Antes de tomar el tren en Roseburg, Harris T. Kymbale tenía que
recorrer unas cien leguas en dirección norte, con el guía
y los caballos que habían sido pedidos por el corresponsal del
Tribune.
No quedaban más que cinco días para
llegar a Olimpia, cuatro de los cuales debían ser empleados en
el víaje a caballo. Esto no era cosa imposible, pero sí
fatigosa para caballos y jinetes.
En la estadón lo esperaban el guia, un hombre
de unos cuarenta años, llamados Fred Wilmot, y un mozo de
cuadra, con tres caballos.
-¿Dispuesto? -preguntó el
guía.
-¡Dispuesto! -contestó el periodista.
-Pues en marcha.
Los caballos partieron al trote largo. De la
cuestión de la alimentación no había que
preocuparse, puesto que por el camino encontrarían gran
número de pueblos y aldeas.
El camino seguía la ribera derecha del
Sacramento, y después de una parada para comer en una granja,
Fred Wilmot se detuvo en Butter, para pasar la noche.

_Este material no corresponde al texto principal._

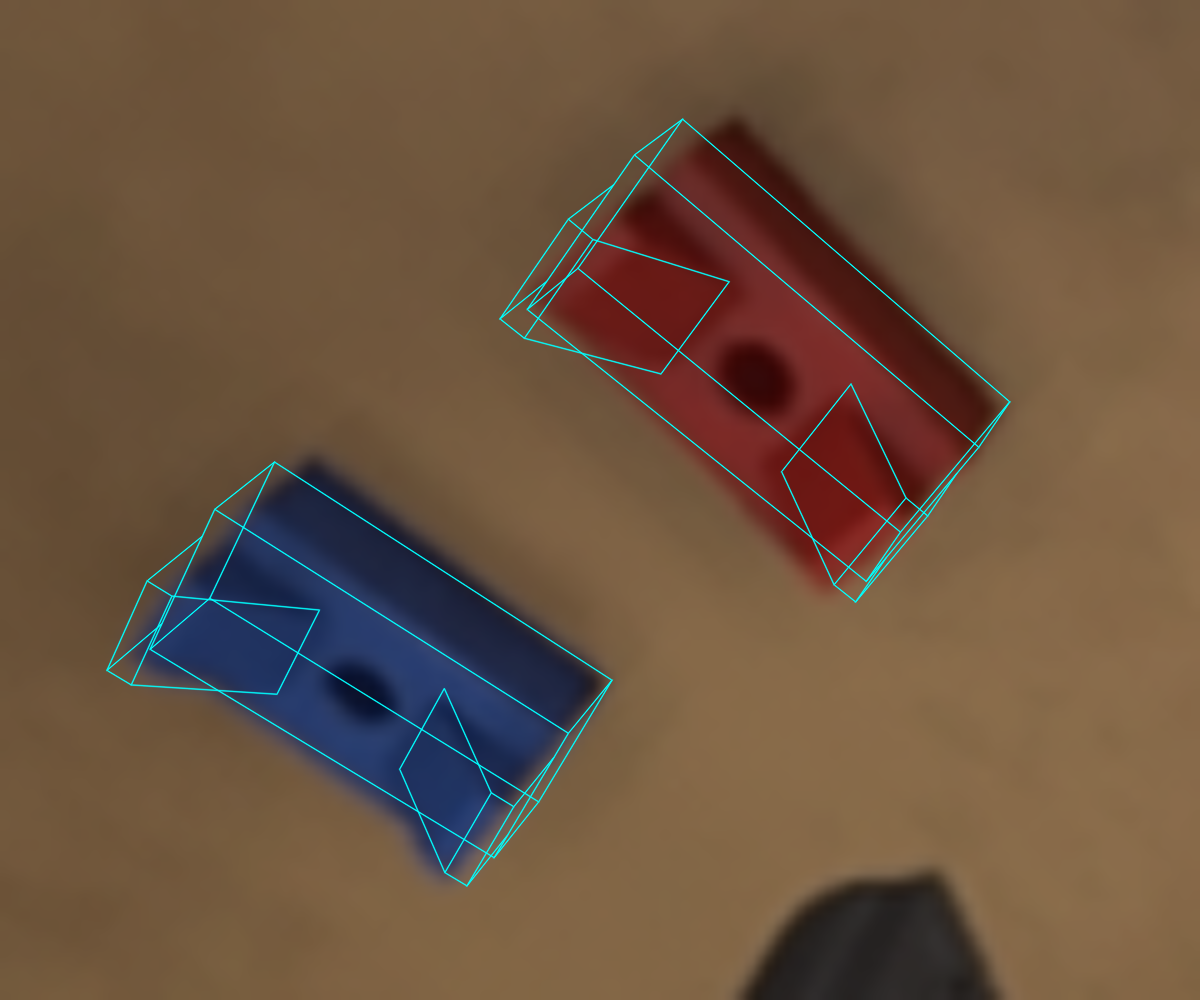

Siete horas de sueño profundo en una posada, y
los viajeros volvieron a partir, cruzando al cabo de unas horas la
frontera de Oregón. Por la noche descansaron en la aldea de
Jackson.
Al siguiente día, el 16, después de una
última jornada que los caballos recorrieron sin gran trabajo, el
guía señaló las luces de Roseburg.
Después de despedirse calurosamente del
guía, el periodista se fue a descansar, y al día
siguiente, al alba, saltó (éste fue el término
empleado por el señor Kymbale) al primer tren que partía
para Olimpia.
Este tren atravesó, raudo, todo el estado de
Oregón, para penetrar en el de Washington por Vancouver, el
día 18, a las ocho de la mañana.
Harris T. Kymbale no disponía mas que de seis
horas; pero sólo le faltaban ciento veinte millas para llegar a
Olimpia.
De Vancouver partió Harris T. Kymbale a las
ocho y diez de la mañana, a fin de realizar la última
jornada de su viaje. El tren corría raudo por aquella
región regada por los afluentes del Columbia, dejando
atrás pueblo tras pueblo y ciudad tras ciudad.

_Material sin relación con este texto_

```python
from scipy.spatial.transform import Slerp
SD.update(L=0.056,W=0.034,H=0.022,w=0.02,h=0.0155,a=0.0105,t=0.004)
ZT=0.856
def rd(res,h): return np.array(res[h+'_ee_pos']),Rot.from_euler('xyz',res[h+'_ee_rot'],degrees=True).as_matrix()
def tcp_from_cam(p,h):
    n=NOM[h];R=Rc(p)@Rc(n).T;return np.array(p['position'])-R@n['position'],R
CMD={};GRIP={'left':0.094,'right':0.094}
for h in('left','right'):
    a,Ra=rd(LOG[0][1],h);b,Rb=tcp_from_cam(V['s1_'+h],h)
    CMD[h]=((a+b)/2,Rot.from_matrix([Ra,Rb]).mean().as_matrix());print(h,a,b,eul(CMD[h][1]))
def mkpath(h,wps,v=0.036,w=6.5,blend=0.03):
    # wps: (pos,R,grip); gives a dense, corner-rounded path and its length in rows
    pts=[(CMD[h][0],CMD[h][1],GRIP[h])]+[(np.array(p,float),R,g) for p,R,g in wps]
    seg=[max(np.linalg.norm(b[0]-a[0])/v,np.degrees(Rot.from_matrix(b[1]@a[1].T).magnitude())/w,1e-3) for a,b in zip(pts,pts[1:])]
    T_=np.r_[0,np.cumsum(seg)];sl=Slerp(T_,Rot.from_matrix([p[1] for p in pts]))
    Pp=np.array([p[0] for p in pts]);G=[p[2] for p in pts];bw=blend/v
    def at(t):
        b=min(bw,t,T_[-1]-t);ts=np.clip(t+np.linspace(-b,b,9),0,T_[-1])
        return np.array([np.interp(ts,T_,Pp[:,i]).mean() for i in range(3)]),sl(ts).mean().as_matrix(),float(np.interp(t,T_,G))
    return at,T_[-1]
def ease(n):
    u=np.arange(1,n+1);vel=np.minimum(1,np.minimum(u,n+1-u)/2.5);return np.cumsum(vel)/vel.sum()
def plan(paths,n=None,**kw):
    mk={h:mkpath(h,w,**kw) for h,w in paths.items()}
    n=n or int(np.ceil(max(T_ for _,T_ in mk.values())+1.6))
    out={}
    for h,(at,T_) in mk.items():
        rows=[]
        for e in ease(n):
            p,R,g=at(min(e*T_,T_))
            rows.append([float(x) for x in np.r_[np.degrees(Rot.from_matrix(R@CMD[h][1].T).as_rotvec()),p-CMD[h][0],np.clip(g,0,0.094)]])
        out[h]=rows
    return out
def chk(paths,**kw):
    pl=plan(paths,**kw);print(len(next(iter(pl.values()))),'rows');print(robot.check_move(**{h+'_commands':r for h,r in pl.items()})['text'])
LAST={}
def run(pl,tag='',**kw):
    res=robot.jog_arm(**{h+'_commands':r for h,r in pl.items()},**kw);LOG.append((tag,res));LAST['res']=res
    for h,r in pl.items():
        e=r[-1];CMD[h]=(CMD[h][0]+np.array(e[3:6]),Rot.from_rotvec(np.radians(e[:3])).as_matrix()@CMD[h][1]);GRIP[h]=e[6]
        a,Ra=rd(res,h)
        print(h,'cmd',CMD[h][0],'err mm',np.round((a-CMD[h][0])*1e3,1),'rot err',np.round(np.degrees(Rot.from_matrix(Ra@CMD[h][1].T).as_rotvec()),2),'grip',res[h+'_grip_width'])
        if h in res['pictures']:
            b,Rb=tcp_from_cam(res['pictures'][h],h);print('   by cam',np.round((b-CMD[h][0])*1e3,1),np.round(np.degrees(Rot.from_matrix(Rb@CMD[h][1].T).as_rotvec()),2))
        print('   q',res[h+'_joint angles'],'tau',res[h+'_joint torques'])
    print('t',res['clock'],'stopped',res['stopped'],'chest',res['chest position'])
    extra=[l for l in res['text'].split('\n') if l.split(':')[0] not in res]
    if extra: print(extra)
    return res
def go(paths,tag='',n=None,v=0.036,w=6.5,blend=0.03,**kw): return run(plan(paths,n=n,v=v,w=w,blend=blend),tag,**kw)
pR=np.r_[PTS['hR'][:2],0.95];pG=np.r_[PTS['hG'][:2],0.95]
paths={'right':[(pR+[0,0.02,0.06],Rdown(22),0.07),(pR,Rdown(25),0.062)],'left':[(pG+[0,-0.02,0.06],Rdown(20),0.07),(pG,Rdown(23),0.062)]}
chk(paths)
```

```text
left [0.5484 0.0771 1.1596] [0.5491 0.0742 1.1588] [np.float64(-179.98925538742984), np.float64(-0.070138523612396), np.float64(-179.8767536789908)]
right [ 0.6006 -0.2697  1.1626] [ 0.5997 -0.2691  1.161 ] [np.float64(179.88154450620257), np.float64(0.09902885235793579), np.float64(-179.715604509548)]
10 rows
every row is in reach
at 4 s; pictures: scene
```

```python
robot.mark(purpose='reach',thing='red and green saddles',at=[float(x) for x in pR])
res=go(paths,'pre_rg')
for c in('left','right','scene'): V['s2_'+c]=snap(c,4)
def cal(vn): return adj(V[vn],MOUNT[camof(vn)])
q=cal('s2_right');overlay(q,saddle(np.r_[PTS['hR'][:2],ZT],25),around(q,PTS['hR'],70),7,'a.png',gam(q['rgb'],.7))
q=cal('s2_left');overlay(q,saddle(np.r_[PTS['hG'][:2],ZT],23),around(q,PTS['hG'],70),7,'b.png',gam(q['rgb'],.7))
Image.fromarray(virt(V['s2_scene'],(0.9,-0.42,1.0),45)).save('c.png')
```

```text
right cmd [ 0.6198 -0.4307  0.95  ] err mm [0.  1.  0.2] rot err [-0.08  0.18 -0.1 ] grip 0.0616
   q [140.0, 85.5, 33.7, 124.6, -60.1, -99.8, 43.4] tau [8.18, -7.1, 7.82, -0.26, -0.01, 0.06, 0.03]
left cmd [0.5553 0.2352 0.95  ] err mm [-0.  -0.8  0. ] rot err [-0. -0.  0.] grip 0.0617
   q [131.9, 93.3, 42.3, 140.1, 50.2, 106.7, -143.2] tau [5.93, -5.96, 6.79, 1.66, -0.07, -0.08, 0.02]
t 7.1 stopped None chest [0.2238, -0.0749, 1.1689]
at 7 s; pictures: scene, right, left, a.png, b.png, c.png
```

A las once y tres minutos se detuvieron en el pueblo
de Tenino, donde esperaba al periodista una noticia
catástrófica: era imposible que el tren siguiera
adelante. A diez millas de Tenino, una hora antes se había
hundido un puente, y la circulación era imposible por aquella
parte de la línea.
Golpe mortal como ninguno, del que el jugador
número cuatro jamás se levantaría.
-¡Ah! -exclamó lanzándose fuera
del vagón-. ¡Naufragaré a la vista del puerto!
Pero no... Tres jóvenes, que se habían
apeado del tren, se acercaron al periodista.
-Señor Kymbale -le dijo uno de ellos-,
¿sabe usted montar en bicicleta?
-Sí.
-Pues venga usted.
No hubo más palabras, como conviene entre
gentes prácticas en los Estados Unidos.
Del furgón de equipajes fue retirada una
bicicleta triple y depositada en el andén.
-Señor Kymbale -dijo el joven-, uno de nosotros
le cederá el asiento de en medio, el otro se pondrá
atrás, y yo delante, y hay probabilidades de llegar a Olimpia al
mediodía.
-Caballeros, muchísimas gracias. ¡En
marcha!
¡Cuarenta millas en menos de una hora! Este
record no había sido batido por ningún ciclista.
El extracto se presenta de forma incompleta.